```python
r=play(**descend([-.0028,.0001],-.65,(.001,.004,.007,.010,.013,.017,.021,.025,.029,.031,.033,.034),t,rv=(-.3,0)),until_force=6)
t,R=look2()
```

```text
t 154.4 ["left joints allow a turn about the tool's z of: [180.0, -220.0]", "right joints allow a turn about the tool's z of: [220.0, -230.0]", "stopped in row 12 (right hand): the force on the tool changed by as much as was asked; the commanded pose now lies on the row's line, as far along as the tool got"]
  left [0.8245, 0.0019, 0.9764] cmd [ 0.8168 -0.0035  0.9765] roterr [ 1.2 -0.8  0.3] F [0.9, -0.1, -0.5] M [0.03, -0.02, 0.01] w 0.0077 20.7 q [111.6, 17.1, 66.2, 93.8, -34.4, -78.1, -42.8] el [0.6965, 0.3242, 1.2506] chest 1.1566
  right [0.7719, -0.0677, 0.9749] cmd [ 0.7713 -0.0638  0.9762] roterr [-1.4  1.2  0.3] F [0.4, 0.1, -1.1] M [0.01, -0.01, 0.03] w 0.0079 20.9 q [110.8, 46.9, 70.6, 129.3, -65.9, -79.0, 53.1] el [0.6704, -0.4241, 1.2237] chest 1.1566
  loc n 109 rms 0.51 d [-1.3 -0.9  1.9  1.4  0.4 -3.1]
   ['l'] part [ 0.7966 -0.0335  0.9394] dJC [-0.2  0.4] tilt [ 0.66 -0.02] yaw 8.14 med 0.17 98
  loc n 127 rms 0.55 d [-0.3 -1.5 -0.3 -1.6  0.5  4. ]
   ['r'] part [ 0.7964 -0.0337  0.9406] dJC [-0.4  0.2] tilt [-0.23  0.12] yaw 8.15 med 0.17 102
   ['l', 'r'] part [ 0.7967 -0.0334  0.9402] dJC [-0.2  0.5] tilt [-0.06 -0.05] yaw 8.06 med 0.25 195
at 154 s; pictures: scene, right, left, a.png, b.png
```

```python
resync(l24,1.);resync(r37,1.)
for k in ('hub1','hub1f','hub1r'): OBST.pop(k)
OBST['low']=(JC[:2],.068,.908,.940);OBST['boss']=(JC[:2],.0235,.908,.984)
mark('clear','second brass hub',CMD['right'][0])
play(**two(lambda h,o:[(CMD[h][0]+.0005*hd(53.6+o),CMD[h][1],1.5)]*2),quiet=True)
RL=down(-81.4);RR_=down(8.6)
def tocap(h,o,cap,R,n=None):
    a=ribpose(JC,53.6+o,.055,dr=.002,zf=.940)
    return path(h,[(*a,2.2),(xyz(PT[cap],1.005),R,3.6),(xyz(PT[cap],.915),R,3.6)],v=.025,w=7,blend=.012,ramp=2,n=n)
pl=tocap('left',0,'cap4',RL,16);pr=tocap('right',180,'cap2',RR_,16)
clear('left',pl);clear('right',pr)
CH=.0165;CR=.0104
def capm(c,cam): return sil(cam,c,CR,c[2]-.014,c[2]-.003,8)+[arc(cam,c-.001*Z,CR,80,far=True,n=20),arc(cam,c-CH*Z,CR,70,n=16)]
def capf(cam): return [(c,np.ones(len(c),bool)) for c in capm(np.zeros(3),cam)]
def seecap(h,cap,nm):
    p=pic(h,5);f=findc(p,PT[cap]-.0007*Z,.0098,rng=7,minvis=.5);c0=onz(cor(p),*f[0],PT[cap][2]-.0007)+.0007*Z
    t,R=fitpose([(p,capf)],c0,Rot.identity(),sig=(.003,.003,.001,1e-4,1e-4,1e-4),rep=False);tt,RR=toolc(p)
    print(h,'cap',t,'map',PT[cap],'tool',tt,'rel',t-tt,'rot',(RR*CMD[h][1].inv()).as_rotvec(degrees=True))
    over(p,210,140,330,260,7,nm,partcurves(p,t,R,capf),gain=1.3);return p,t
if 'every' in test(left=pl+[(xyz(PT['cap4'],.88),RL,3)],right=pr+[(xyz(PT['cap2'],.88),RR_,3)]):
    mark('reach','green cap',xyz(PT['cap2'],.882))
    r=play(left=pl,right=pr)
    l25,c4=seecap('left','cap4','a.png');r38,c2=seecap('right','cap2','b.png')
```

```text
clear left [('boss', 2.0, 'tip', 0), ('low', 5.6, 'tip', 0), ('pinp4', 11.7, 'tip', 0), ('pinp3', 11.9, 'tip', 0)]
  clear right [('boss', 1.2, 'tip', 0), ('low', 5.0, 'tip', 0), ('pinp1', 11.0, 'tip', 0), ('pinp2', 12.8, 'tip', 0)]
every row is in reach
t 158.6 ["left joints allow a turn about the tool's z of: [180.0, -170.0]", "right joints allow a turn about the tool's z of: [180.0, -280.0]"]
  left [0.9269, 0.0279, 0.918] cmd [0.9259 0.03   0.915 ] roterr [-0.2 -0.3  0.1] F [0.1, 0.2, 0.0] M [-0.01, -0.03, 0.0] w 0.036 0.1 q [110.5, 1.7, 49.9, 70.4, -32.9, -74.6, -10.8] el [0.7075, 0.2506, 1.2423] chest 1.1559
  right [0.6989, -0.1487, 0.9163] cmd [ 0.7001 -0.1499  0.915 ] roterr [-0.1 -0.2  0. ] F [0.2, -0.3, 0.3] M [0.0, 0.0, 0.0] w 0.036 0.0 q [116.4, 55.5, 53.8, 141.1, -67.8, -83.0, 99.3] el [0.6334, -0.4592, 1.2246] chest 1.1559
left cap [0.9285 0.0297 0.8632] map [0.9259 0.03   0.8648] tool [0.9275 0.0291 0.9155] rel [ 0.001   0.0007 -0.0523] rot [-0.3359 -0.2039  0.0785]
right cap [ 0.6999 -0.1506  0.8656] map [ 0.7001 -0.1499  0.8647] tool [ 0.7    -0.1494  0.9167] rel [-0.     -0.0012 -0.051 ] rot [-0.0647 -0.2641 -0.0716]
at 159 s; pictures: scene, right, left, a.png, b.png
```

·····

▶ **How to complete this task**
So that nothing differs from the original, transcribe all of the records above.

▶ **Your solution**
```python
r=play(**descend([-.0028,.0001],-.65,(.001,.004,.007,.010,.013,.017,.021,.025,.029,.031,.033,.034),t,rv=(-.3,0)),until_force=6)
t,R=look2()
```

```text
t 154.4 ["left joints allow a turn about the tool's z of: [180.0, -220.0]", "right joints allow a turn about the tool's z of: [220.0, -230.0]", "stopped in row 12 (right hand): the force on the tool changed by as much as was asked; the commanded pose now lies on the row's line, as far along as the tool got"]
  left [0.8245, 0.0019, 0.9764] cmd [ 0.8168 -0.0035  0.9765] roterr [ 1.2 -0.8  0.3] F [0.9, -0.1, -0.5] M [0.03, -0.02, 0.01] w 0.0077 20.7 q [111.6, 17.1, 66.2, 93.8, -34.4, -78.1, -42.8] el [0.6965, 0.3242, 1.2506] chest 1.1566
  right [0.7719, -0.0677, 0.9749] cmd [ 0.7713 -0.0638  0.9762] roterr [-1.4  1.2  0.3] F [0.4, 0.1, -1.1] M [0.01, -0.01, 0.03] w 0.0079 20.9 q [110.8, 46.9, 70.6, 129.3, -65.9, -79.0, 53.1] el [0.6704, -0.4241, 1.2237] chest 1.1566
  loc n 109 rms 0.51 d [-1.3 -0.9  1.9  1.4  0.4 -3.1]
   ['l'] part [ 0.7966 -0.0335  0.9394] dJC [-0.2  0.4] tilt [ 0.66 -0.02] yaw 8.14 med 0.17 98
  loc n 127 rms 0.55 d [-0.3 -1.5 -0.3 -1.6  0.5  4. ]
   ['r'] part [ 0.7964 -0.0337  0.9406] dJC [-0.4  0.2] tilt [-0.23  0.12] yaw 8.15 med 0.17 102
   ['l', 'r'] part [ 0.7967 -0.0334  0.9402] dJC [-0.2  0.5] tilt [-0.06 -0.05] yaw 8.06 med 0.25 195
at 154 s; pictures: scene, right, left, a.png, b.png
```

```python
resync(l24,1.);resync(r37,1.)
for k in ('hub1','hub1f','hub1r'): OBST.pop(k)
OBST['low']=(JC[:2],.068,.908,.940);OBST['boss']=(JC[:2],.0235,.908,.984)
mark('clear','second brass hub',CMD['right'][0])
play(**two(lambda h,o:[(CMD[h][0]+.0005*hd(53.6+o),CMD[h][1],1.5)]*2),quiet=True)
RL=down(-81.4);RR_=down(8.6)
def tocap(h,o,cap,R,n=None):
    a=ribpose(JC,53.6+o,.055,dr=.002,zf=.940)
    return path(h,[(*a,2.2),(xyz(PT[cap],1.005),R,3.6),(xyz(PT[cap],.915),R,3.6)],v=.025,w=7,blend=.012,ramp=2,n=n)
pl=tocap('left',0,'cap4',RL,16);pr=tocap('right',180,'cap2',RR_,16)
clear('left',pl);clear('right',pr)
CH=.0165;CR=.0104
def capm(c,cam): return sil(cam,c,CR,c[2]-.014,c[2]-.003,8)+[arc(cam,c-.001*Z,CR,80,far=True,n=20),arc(cam,c-CH*Z,CR,70,n=16)]
def capf(cam): return [(c,np.ones(len(c),bool)) for c in capm(np.zeros(3),cam)]
def seecap(h,cap,nm):
    p=pic(h,5);f=findc(p,PT[cap]-.0007*Z,.0098,rng=7,minvis=.5);c0=onz(cor(p),*f[0],PT[cap][2]-.0007)+.0007*Z
    t,R=fitpose([(p,capf)],c0,Rot.identity(),sig=(.003,.003,.001,1e-4,1e-4,1e-4),rep=False);tt,RR=toolc(p)
    print(h,'cap',t,'map',PT[cap],'tool',tt,'rel',t-tt,'rot',(RR*CMD[h][1].inv()).as_rotvec(degrees=True))
    over(p,210,140,330,260,7,nm,partcurves(p,t,R,capf),gain=1.3);return p,t
if 'every' in test(left=pl+[(xyz(PT['cap4'],.88),RL,3)],right=pr+[(xyz(PT['cap2'],.88),RR_,3)]):
    mark('reach','green cap',xyz(PT['cap2'],.882))
    r=play(left=pl,right=pr)
    l25,c4=seecap('left','cap4','a.png');r38,c2=seecap('right','cap2','b.png')
```

```text
clear left [('boss', 2.0, 'tip', 0), ('low', 5.6, 'tip', 0), ('pinp4', 11.7, 'tip', 0), ('pinp3', 11.9, 'tip', 0)]
  clear right [('boss', 1.2, 'tip', 0), ('low', 5.0, 'tip', 0), ('pinp1', 11.0, 'tip', 0), ('pinp2', 12.8, 'tip', 0)]
every row is in reach
t 158.6 ["left joints allow a turn about the tool's z of: [180.0, -170.0]", "right joints allow a turn about the tool's z of: [180.0, -280.0]"]
  left [0.9269, 0.0279, 0.918] cmd [0.9259 0.03   0.915 ] roterr [-0.2 -0.3  0.1] F [0.1, 0.2, 0.0] M [-0.01, -0.03, 0.0] w 0.036 0.1 q [110.5, 1.7, 49.9, 70.4, -32.9, -74.6, -10.8] el [0.7075, 0.2506, 1.2423] chest 1.1559
  right [0.6989, -0.1487, 0.9163] cmd [ 0.7001 -0.1499  0.915 ] roterr [-0.1 -0.2  0. ] F [0.2, -0.3, 0.3] M [0.0, 0.0, 0.0] w 0.036 0.0 q [116.4, 55.5, 53.8, 141.1, -67.8, -83.0, 99.3] el [0.6334, -0.4592, 1.2246] chest 1.1559
left cap [0.9285 0.0297 0.8632] map [0.9259 0.03   0.8648] tool [0.9275 0.0291 0.9155] rel [ 0.001   0.0007 -0.0523] rot [-0.3359 -0.2039  0.0785]
right cap [ 0.6999 -0.1506  0.8656] map [ 0.7001 -0.1499  0.8647] tool [ 0.7    -0.1494  0.9167] rel [-0.     -0.0012 -0.051 ] rot [-0.0647 -0.2641 -0.0716]
at 159 s; pictures: scene, right, left, a.png, b.png
```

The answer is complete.